Diese Kon­stel­la­tion war zum einen undankbar, zei­tigte zum andren jedoch einen per­fekten Trai­nings­ef­fekt für die sich durch die Fin­dungs­phase mühende Mann­schaft. Von Esprit war noch wenig zu sehen, aber für das Selbst­wert­ge­fühl war es wichtig, dass das stete Anrennen kurz vor der Pause end­lich auch mit einem Tor belohnt wurde. Ein­ge­leitet wurde es von Khe­dira, dessen Pass Müller gedan­ken­schnell wei­ter­lei­tete auf Gomez, der nicht lange über­legte und den Ball humor­frei unter die Latte drosch.

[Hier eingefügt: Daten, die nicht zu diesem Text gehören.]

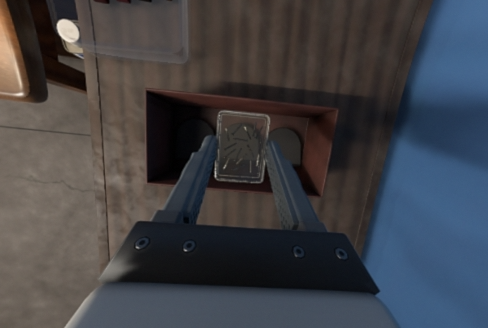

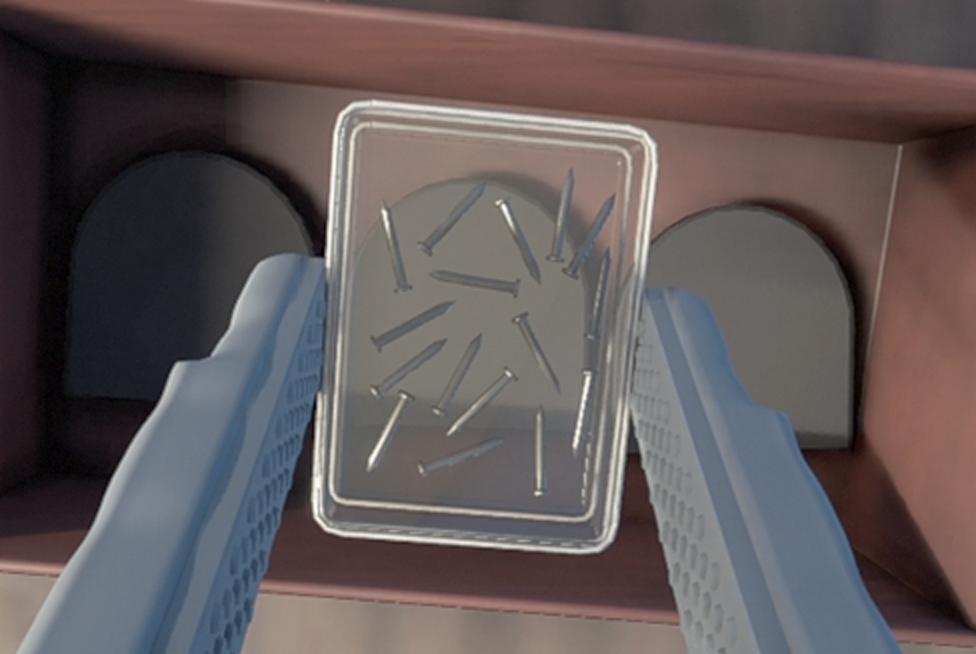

Am grund­sätz­li­chen Cha­rakter des Spiels änderte dieses Tor schon einiges, denn in der zweien Hälfte spielten auch die Israelis ein biss­chen mit. Dabei wirkte das deut­sche Defen­siv­spiel nicht immer auf der Höhe, aber für die Offen­sive hatte es die ange­nehme Kon­se­quenz, dass die Räume ein wenig luf­tiger und die Chancen zahl­rei­cher wurden. Einmal kam Özil einen Tick zu spät, ein anderes Mal jagte Podolski den Ball aus guter Posi­tion knapp über das Tor und später noch einmal auf den Leib des israe­li­schen Tor­hü­ters. Und dann brachte Müller das Kunst­stück fertig, nach Özils Zuspiel und schöner Kör­per­täu­schung den Ball aus zehn Metern und bester Posi­tion völlig frei­ste­hend noch neben das Tor zu schießen.

Das Publikum verlor langsam die Geduld. Die Stim­mung drohte schon zu kippen, da traf der für Podolski ein­ge­wech­selte Schürrle aus gut 20 Metern zum finalen 2:0. Für Schürrle war es ein dop­pelt spätes Erfolgs­er­lebnis nach einer eher beschei­denen Saison. Und für Bun­des­trainer Joa­chim Löw der dezente Hin­weis darauf, dass der Erfolg nicht zwangs­läufig aus Mün­chen kommen muss.